Environmental costs of lithium batteries boost innovation for new energy sources
Today, most of the world’s rechargeable batteries are built with lithium-ion technology, which often relies on rare earth metals like cobalt and nickel for its electrodes. However, as demand surges—especially from the electric vehicle industry—scientists around the globe are working to develop cleaner, more sustainable battery alternatives.
Lithium-ion batteries first emerged in the 1990s and revolutionised energy storage, says Laurence Hardwick, professor of electrochemistry at the University of Liverpool. Their commercial rise coincided with the explosion of mobile electronics. But now, their central role in electric vehicles presents serious scalability challenges, particularly because of their dependence on limited and environmentally costly minerals.
Lithium and cobalt remain essential components in technologies critical to the green transition, from EVs to wind turbines and solar power. Yet mining these elements, while less harmful than fossil fuel extraction, carries significant environmental costs—ranging from pollution and land degradation to the risk of contaminating water supplies due to energy-intensive processes.
Water usage is one of the most pressing concerns tied to lithium production.

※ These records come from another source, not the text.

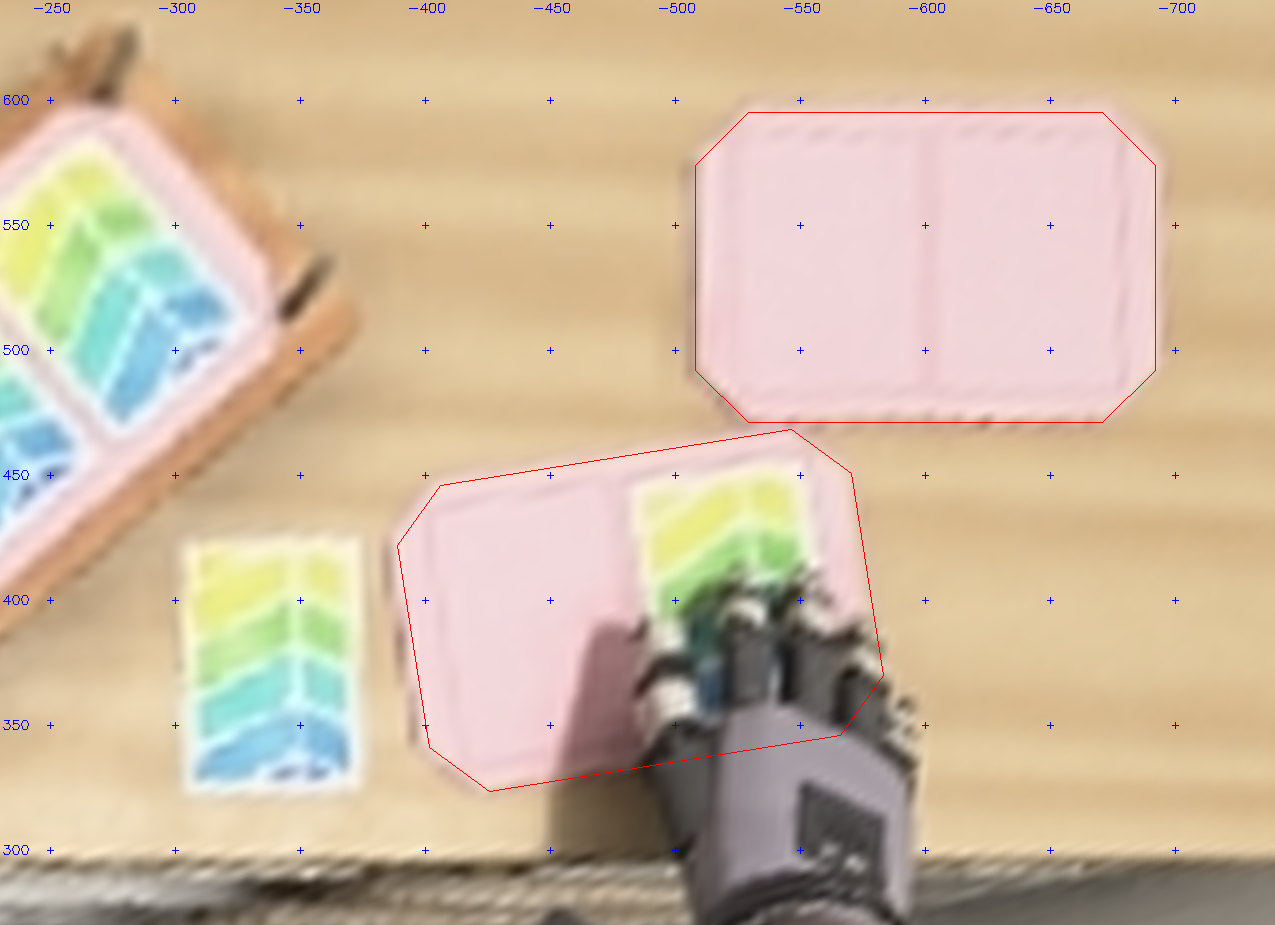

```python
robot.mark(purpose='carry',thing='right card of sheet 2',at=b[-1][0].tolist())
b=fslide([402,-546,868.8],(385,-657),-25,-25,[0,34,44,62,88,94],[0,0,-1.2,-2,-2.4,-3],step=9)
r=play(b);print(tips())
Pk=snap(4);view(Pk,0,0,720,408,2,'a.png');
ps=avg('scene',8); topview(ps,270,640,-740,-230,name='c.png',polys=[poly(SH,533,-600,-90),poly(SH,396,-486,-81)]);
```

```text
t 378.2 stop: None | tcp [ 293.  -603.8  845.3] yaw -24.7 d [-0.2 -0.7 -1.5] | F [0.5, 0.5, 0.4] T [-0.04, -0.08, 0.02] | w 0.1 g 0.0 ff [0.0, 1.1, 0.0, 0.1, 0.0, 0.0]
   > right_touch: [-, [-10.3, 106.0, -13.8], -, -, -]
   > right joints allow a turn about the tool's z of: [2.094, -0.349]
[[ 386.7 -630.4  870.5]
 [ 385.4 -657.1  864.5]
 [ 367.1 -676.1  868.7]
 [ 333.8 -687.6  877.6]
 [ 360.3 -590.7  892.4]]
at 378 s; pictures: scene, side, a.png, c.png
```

According to an article published by Greenly, it takes an estimated 2.2 million litres of water to produce just one ton of lithium—diverting vital water from agriculture and indigenous communities. Additionally, the process damages soil, making the land infertile and disrupting ecosystems.
Nowhere is this impact more pronounced than in South America’s “Lithium Triangle,” a region covering parts of Bolivia, Argentina, and Chile. In Chile’s Salar de Atacama alone, lithium mining consumes around 21 million litres of water daily—about 65% of the region’s total supply—leading to water shortages and ecological distress.
Contamination is another major threat. In 2009, toxic chemical leaks from China’s Ganzizhou Rongda Lithium mine polluted the Liqi River in Tibet. Locals accused the company of poisoning the water, killing large numbers of fish and livestock, and devastating sacred grasslands.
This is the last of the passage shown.